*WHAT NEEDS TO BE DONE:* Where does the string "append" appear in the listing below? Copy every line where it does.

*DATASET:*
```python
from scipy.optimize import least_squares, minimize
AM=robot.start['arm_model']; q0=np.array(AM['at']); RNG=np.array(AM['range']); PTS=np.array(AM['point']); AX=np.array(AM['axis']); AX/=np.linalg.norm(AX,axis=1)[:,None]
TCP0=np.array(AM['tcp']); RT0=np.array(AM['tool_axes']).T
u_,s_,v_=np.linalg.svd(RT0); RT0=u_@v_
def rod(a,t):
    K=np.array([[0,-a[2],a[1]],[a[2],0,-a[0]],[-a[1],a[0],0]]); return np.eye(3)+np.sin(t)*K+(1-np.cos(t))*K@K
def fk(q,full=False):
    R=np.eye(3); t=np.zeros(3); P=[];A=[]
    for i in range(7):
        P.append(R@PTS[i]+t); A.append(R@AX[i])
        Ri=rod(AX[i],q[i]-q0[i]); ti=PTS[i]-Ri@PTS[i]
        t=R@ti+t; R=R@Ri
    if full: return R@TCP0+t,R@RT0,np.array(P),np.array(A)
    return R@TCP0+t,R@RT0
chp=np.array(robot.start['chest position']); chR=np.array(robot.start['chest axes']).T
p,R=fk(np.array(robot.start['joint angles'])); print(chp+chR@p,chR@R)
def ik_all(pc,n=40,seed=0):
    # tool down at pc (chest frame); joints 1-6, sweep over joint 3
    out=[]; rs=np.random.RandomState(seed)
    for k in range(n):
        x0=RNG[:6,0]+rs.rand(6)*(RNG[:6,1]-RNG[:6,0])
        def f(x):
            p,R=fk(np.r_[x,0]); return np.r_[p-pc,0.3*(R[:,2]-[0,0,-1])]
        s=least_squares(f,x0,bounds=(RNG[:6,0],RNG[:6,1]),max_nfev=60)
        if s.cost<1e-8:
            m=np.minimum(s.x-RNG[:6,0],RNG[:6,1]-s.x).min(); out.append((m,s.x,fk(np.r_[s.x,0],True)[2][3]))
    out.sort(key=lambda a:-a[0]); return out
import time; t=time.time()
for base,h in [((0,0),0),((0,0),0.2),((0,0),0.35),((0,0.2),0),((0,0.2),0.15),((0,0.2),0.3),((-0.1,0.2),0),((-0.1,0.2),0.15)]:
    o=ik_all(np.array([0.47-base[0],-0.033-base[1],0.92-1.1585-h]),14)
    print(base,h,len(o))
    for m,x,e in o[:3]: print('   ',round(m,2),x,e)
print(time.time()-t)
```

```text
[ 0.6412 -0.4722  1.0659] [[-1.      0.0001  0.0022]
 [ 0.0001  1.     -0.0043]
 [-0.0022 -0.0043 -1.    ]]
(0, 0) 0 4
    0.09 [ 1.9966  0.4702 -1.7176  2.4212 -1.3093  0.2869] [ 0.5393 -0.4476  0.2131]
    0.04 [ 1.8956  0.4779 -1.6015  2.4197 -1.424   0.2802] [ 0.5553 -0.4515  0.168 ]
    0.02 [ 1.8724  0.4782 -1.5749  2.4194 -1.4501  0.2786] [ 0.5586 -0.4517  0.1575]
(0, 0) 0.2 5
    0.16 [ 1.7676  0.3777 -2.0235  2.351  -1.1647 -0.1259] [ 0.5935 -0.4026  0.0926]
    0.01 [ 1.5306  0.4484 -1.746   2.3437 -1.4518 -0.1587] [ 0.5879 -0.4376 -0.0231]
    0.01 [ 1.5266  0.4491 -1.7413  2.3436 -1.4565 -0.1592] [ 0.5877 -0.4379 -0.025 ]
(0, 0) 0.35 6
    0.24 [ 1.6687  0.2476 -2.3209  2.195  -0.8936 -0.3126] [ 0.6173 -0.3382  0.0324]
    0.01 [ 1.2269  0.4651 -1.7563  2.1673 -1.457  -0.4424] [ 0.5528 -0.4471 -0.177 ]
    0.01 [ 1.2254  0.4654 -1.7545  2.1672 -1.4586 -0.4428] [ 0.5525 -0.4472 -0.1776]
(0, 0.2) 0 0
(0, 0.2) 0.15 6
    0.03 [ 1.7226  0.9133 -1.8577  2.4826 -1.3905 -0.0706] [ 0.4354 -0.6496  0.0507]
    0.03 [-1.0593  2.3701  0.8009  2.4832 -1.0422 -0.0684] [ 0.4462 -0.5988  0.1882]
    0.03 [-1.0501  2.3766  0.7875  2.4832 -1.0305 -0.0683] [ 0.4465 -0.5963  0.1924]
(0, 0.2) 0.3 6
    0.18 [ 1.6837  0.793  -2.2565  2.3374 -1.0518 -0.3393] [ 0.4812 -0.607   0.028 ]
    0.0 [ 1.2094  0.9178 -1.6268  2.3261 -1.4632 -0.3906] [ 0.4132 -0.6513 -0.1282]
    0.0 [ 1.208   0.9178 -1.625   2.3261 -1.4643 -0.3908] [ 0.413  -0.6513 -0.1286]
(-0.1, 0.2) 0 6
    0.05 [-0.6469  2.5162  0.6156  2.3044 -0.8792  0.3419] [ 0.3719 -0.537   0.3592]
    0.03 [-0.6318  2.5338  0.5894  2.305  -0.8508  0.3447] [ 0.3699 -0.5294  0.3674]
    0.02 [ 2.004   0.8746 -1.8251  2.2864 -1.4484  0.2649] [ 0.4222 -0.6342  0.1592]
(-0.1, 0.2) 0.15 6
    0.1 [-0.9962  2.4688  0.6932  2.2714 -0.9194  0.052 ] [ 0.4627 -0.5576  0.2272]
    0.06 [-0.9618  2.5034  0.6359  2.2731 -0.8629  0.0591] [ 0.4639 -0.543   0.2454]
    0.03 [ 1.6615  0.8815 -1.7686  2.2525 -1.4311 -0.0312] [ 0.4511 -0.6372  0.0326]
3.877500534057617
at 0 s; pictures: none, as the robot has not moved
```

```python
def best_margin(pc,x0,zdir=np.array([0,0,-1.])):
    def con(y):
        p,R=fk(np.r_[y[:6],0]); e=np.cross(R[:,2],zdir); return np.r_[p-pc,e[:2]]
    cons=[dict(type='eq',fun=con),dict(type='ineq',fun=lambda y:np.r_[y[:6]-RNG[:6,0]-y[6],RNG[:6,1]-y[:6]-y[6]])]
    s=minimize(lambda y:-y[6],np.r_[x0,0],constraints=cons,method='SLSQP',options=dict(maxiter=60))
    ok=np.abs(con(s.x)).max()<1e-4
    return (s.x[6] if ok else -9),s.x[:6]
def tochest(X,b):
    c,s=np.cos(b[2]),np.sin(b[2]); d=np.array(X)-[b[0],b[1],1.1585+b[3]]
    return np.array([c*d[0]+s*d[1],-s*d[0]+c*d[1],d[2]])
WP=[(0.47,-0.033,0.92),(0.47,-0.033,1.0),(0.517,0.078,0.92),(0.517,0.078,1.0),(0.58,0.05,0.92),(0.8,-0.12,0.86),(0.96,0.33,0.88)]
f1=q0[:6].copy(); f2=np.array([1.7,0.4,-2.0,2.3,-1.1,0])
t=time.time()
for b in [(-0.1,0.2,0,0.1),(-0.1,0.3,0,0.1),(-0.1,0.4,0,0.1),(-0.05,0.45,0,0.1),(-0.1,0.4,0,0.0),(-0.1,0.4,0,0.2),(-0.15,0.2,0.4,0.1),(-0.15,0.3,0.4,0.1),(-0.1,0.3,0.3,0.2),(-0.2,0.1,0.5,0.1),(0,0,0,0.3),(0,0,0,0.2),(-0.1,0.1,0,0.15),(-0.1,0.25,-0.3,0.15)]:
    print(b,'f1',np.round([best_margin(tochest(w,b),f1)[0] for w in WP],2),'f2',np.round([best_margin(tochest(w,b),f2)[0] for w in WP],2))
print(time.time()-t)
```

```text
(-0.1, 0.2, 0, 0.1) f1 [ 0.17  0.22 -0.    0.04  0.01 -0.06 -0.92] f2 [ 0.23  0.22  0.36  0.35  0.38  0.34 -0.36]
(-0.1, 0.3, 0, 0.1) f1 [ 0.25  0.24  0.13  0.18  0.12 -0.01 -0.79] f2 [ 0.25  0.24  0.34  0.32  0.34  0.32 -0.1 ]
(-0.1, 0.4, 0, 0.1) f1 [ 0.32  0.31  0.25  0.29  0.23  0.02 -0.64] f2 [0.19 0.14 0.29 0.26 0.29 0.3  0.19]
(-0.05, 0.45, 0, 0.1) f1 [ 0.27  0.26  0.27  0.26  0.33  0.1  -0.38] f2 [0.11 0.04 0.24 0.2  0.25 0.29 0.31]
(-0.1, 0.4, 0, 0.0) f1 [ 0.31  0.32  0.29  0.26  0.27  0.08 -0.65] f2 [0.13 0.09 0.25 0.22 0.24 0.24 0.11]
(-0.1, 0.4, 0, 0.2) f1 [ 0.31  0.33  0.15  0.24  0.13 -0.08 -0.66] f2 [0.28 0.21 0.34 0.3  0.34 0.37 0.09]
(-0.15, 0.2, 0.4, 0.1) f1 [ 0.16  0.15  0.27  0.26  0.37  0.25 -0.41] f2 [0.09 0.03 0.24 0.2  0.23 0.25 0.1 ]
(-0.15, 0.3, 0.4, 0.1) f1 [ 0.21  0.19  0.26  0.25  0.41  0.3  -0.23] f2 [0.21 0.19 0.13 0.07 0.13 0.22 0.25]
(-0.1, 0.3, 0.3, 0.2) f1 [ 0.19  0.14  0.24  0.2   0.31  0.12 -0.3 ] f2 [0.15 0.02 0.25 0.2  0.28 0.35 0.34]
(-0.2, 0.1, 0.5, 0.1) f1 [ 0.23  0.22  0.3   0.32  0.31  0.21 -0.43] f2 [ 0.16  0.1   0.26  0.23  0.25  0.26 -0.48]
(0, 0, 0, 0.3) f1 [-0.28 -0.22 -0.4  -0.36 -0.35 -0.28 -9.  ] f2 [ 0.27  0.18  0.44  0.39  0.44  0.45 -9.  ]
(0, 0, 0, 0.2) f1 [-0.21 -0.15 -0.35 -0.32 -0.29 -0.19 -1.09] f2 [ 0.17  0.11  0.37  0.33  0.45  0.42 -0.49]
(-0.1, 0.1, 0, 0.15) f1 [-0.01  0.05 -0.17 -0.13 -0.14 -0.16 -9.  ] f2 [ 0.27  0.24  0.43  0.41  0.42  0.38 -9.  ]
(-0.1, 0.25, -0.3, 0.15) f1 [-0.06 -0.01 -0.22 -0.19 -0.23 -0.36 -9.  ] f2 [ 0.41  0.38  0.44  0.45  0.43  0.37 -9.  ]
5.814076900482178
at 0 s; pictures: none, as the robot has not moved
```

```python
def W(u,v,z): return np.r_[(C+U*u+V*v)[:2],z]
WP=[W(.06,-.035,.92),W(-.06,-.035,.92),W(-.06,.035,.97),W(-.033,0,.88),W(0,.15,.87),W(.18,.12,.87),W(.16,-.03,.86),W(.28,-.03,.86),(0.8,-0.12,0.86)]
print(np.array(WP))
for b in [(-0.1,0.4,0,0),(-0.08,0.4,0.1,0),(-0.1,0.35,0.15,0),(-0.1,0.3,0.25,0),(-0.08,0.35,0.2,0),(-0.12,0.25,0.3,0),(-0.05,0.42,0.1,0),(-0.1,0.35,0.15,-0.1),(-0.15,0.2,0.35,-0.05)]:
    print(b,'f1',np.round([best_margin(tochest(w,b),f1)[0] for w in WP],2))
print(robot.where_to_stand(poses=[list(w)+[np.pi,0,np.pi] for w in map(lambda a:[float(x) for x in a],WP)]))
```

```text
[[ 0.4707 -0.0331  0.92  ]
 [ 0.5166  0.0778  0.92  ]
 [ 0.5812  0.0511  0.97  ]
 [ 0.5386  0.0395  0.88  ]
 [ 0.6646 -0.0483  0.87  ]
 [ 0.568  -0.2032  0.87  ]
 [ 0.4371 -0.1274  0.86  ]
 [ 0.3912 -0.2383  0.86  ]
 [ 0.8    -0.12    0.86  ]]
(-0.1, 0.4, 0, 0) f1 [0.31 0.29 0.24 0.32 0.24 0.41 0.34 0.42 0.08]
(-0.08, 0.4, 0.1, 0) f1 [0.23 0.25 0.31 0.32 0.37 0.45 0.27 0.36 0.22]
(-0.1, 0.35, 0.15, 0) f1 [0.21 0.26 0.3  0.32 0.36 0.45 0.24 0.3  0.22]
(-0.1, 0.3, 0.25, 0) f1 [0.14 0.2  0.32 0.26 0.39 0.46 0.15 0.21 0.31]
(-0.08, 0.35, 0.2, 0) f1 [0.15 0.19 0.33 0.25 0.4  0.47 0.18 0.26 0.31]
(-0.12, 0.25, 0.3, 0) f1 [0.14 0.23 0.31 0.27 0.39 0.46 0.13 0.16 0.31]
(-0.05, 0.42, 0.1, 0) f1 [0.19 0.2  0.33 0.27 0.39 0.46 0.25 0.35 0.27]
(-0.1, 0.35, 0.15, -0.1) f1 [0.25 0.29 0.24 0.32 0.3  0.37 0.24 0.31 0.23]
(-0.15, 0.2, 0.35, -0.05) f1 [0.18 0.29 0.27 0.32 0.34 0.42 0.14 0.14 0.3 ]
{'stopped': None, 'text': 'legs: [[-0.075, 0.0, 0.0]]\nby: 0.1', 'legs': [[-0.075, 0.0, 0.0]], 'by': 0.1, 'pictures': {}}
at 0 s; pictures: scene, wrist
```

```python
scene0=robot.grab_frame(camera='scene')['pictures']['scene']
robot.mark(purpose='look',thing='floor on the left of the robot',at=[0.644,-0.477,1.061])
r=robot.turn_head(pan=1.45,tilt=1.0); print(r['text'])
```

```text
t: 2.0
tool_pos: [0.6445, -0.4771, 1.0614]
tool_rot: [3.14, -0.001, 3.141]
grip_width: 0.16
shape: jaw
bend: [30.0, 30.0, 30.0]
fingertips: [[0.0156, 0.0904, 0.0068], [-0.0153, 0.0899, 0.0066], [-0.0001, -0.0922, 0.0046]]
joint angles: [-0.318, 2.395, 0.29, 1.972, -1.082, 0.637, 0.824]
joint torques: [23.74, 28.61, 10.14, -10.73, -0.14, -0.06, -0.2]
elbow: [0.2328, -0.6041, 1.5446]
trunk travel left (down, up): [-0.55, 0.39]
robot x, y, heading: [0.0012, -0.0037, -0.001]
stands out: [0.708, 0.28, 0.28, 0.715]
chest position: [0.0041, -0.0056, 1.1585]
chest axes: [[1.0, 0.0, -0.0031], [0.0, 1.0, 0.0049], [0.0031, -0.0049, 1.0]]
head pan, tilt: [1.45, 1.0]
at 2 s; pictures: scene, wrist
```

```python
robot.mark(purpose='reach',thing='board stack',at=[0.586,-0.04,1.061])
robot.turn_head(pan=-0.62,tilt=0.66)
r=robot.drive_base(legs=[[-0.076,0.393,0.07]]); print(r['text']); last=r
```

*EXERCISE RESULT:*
        P.append(R@PTS[i]+t); A.append(R@AX[i])
            m=np.minimum(s.x-RNG[:6,0],RNG[:6,1]-s.x).min(); out.append((m,s.x,fk(np.r_[s.x,0],True)[2][3]))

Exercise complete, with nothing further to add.